There are a number of posts from my old blog, RearViewMirror, that I would like to keep in circulation, so I will repost them here. This is an interlude to the series I did on the Reformed history of interpreting Genesis 1. It’s quite an eye-opening series.
The last number of posts have dealt with the question of Charles Spurgeon’s old-earth theology, and how he doesn’t break with the Reformed mainstream by holding it, because there was no consensus among the Reformed on the issue. In fact, there has been no consensus on the issue of creation days at all in church history. I have one more post about this, that will account for the rise of young earth creationism in evangelical circles, but before I post it, I wanted to share a number of quotes by noteworthy Reformed and conservative evangelical theologians on this issue. You’ll notice that I include voices from past and present, and across disciplines–so you’ve got historians, biblical theologians (Old and New Testament), and systematicians. You also see the various views represented, like the framework, day age, day of unspecified duration, and analogical days view. It’s not exhaustive, there are a number of theologians who have written major works on this, that I’ve left out. I title this as a consensus, and do so facetiously for obvious reasons. Be warned, this post is very long!
So, here’s the list (I particularly recommend those by James Montgomery Boice, Ernest Kevan, Graeme Goldsworthy, Bob Godfrey, and R. C. Sproul):
T. Desmond Alexander (Union Theological Seminary, Belfast), from his “Introduction to Genesis” in the ESV Study Bible (pp. 43-44): “Faithful interpreters have offered arguments for taking the creation week of Genesis 1 as a regular week with ordinary days (the “calendar day” reading); or as a sequence of geological ages (the “day-age” reading); or as God’s “workdays,” analogous to a human workweek (the “analogical days” view); or as a literary device to portray the creation week as if it were a workweek, but without concern for temporal sequence (the “literary framework” view). Some have suggested that Genesis 1:2, “the earth was without form and void,” describes a condition that resulted from Satan’s primeval rebellion, which preceded the creation week (the “gap theory”). There have been other readings as well, but these five are the most common. None of these views requires denying that Genesis 1 is historical, so long as the discussion in the section on Genesis and History is kept in mind. Each of these readings can be squared with other biblical passages that reflect on creation.”
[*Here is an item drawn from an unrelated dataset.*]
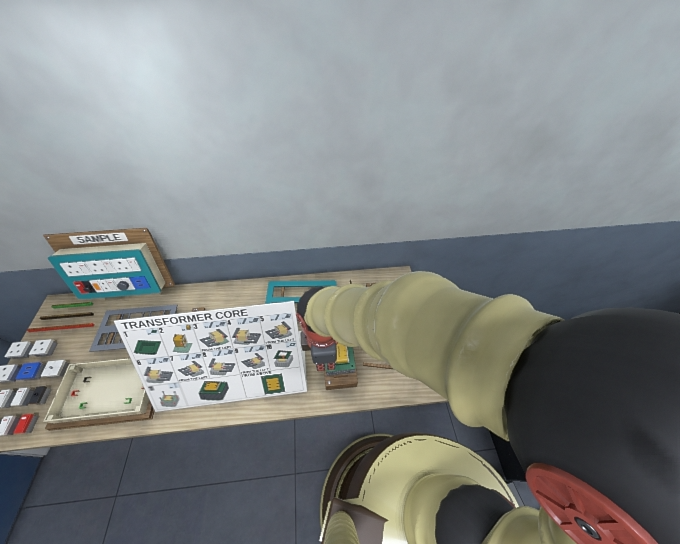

Oswald T. Allis (former founding OT professor of Westminster Seminary) from his God Spake By Moses (pp. 159): “We may well hesitate to assert that the days of Genesis i must be taken literally as days of twenty-four hours. But we should not hesitate to assert that infinite time and endless process are no adequate substitute for or explanation of that fiat creation by an omnipotent God of which this sublime chapter speaks so clearly and emphatically. It is equally true that “one day is with the Lord as a thousand years” and that “a thousand years are as one day.”
Edgar Andrews, is Emeritus Professor of Materials at the University of London, apologist who debated Richard Dawkins, and author of Who Made God? published by Evangelical Press. This quote comes from an interview he did with Tim Challies after the book came out: “I really don’t like terms such as “young earth”, “old earth” and “Intelligent Design” (with ID in capitals!) because when you look more closely they are actually very ill-defined. I therefore don’t apply any of these labels to myself. My own non-negotiable position is that (1) the early chapters of Genesis are historical not mythological; they describe things that actually happened; and (2) the universe and all that it contains was created ex nihilo by God, who continues to sustain it. Beyond that I have my own theories (for example, that ‘Big Bang’ cosmology is consistent with a historical view of Genesis One) but respect the views of those who differ from me.”
Thomas Aquinas (1225-1274), important medieval theologian, indicates a “framework” pattern in his Summa Theologiae: “The first part, then, is distinguished on the first day, and adorned on the fourth, the middle part distinguished on the middle day, and adorned on the fifth, and the third part distinguished on the third day, and adorned on the sixth. (Q 74, Ar. 1).”